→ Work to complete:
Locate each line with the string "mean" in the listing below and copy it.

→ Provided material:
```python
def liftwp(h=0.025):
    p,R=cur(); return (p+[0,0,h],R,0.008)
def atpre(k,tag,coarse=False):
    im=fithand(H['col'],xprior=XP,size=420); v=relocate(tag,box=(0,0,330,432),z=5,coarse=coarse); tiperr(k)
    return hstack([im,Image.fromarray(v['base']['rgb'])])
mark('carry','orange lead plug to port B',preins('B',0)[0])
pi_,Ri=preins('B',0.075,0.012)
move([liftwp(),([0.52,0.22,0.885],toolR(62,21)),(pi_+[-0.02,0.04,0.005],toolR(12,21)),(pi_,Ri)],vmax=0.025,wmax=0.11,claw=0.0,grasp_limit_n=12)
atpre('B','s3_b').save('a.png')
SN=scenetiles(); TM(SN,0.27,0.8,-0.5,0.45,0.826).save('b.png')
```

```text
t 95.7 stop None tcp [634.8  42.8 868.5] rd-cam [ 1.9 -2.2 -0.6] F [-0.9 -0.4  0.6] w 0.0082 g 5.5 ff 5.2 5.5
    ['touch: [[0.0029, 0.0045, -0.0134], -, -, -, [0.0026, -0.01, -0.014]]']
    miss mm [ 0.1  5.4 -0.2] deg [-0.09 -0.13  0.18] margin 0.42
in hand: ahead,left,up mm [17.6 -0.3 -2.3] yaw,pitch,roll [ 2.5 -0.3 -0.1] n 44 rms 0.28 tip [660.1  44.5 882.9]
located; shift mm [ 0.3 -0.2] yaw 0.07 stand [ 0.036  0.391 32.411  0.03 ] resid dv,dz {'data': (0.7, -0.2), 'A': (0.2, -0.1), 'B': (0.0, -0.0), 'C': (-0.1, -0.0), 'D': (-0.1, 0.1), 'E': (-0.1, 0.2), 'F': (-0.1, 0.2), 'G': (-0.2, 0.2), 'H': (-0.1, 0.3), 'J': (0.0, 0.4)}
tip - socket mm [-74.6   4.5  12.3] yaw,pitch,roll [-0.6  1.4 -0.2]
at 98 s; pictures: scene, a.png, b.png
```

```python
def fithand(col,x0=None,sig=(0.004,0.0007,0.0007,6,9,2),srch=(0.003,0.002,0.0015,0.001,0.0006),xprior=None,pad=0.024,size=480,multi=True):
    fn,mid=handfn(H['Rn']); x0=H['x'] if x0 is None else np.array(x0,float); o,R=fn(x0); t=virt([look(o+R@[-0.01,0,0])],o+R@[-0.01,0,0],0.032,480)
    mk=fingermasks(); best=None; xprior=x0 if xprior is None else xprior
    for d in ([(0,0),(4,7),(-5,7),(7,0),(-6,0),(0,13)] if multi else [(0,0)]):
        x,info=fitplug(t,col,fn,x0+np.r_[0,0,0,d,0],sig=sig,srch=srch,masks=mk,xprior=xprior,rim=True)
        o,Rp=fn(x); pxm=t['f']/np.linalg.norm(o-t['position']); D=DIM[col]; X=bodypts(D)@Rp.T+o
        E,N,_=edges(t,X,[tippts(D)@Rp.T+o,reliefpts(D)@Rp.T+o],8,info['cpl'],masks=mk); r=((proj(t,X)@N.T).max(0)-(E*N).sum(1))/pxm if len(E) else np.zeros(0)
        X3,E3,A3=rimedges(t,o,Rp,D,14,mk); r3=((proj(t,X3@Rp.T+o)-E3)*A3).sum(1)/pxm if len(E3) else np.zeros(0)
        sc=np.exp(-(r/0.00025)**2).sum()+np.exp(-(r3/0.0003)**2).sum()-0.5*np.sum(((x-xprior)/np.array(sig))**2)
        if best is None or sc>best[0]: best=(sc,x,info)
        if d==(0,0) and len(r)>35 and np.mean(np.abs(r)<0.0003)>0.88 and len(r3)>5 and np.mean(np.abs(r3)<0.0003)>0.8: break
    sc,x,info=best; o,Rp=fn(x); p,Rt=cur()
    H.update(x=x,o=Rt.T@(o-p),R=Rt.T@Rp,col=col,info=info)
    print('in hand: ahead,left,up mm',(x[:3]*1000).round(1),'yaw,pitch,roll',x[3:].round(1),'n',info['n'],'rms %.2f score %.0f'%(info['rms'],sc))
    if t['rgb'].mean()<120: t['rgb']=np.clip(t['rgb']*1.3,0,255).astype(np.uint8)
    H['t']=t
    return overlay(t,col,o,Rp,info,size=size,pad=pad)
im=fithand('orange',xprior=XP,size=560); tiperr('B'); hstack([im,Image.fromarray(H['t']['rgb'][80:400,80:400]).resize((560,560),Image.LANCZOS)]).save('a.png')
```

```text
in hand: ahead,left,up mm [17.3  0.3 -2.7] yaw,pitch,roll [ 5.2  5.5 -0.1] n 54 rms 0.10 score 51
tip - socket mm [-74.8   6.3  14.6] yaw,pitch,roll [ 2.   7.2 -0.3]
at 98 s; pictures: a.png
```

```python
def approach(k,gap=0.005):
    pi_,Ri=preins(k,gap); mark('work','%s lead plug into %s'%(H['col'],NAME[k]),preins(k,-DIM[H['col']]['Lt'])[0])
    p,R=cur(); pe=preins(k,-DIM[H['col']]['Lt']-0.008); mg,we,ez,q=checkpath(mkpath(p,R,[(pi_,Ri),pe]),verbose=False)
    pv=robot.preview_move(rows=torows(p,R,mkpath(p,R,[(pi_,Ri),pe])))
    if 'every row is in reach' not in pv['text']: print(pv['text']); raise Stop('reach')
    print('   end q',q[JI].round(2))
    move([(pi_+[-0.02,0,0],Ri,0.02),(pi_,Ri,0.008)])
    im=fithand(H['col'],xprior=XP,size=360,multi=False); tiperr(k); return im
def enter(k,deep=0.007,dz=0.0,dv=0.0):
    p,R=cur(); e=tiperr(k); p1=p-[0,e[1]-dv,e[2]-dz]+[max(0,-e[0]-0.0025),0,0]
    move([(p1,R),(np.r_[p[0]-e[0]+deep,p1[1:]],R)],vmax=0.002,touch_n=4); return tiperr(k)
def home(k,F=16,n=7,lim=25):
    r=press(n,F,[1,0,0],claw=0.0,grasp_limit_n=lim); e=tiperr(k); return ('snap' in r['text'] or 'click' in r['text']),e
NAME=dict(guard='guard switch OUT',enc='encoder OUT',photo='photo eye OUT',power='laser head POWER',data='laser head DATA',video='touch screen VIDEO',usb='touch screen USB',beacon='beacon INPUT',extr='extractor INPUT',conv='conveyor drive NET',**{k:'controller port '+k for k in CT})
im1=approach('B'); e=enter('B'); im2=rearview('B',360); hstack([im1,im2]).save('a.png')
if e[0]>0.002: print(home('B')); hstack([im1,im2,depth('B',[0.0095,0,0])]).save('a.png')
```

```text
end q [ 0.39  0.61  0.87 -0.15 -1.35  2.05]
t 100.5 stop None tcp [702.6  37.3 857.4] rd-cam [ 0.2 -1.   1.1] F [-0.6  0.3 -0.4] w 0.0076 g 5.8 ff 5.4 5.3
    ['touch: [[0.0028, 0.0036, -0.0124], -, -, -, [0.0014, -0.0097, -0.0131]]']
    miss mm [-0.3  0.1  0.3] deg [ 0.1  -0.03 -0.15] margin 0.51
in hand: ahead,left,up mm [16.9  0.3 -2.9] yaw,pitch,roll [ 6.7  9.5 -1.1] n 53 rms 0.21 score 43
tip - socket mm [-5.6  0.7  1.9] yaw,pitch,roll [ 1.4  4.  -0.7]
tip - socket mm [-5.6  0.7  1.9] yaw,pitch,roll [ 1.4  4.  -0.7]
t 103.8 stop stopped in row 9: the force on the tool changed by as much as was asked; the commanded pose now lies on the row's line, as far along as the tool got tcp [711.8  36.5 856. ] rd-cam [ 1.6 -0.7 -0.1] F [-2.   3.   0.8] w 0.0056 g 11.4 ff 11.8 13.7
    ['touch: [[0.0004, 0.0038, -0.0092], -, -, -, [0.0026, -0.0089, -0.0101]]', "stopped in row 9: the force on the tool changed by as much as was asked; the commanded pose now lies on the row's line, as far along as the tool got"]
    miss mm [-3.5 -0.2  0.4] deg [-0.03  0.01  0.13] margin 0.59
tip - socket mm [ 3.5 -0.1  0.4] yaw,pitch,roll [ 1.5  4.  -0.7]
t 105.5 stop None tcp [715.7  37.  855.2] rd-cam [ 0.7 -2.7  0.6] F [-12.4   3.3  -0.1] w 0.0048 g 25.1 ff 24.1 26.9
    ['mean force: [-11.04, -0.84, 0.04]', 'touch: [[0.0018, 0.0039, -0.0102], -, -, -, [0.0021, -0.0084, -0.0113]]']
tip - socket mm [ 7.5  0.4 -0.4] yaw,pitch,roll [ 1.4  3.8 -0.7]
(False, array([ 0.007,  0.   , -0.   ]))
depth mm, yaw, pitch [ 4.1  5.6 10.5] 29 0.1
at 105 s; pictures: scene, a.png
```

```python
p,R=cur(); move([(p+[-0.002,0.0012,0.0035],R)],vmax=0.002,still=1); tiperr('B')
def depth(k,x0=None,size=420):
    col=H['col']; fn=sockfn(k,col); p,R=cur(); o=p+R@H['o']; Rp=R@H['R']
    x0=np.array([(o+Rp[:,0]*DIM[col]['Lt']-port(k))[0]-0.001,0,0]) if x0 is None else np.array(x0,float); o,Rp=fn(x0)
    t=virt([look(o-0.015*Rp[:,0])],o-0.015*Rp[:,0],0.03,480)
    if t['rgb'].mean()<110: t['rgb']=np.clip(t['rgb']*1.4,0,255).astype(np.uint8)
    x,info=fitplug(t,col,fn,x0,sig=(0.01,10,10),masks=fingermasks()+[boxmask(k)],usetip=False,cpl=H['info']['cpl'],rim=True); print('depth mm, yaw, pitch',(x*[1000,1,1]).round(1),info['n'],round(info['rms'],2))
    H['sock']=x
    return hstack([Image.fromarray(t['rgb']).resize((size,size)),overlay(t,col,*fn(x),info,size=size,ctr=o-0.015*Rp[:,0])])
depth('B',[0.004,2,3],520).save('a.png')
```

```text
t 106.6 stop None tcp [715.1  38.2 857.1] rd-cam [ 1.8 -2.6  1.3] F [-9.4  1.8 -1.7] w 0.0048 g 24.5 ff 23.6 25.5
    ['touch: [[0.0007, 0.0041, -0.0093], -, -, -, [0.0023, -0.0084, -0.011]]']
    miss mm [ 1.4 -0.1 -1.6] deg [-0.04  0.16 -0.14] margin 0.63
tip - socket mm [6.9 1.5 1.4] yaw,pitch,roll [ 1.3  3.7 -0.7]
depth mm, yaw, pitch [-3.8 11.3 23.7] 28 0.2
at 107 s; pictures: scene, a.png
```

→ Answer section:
        if d==(0,0) and len(r)>35 and np.mean(np.abs(r)<0.0003)>0.88 and len(r3)>5 and np.mean(np.abs(r3)<0.0003)>0.8: break
    if t['rgb'].mean()<120: t['rgb']=np.clip(t['rgb']*1.3,0,255).astype(np.uint8)
    ['mean force: [-11.04, -0.84, 0.04]', 'touch: [[0.0018, 0.0039, -0.0102], -, -, -, [0.0021, -0.0084, -0.0113]]']
    if t['rgb'].mean()<110: t['rgb']=np.clip(t['rgb']*1.4,0,255).astype(np.uint8)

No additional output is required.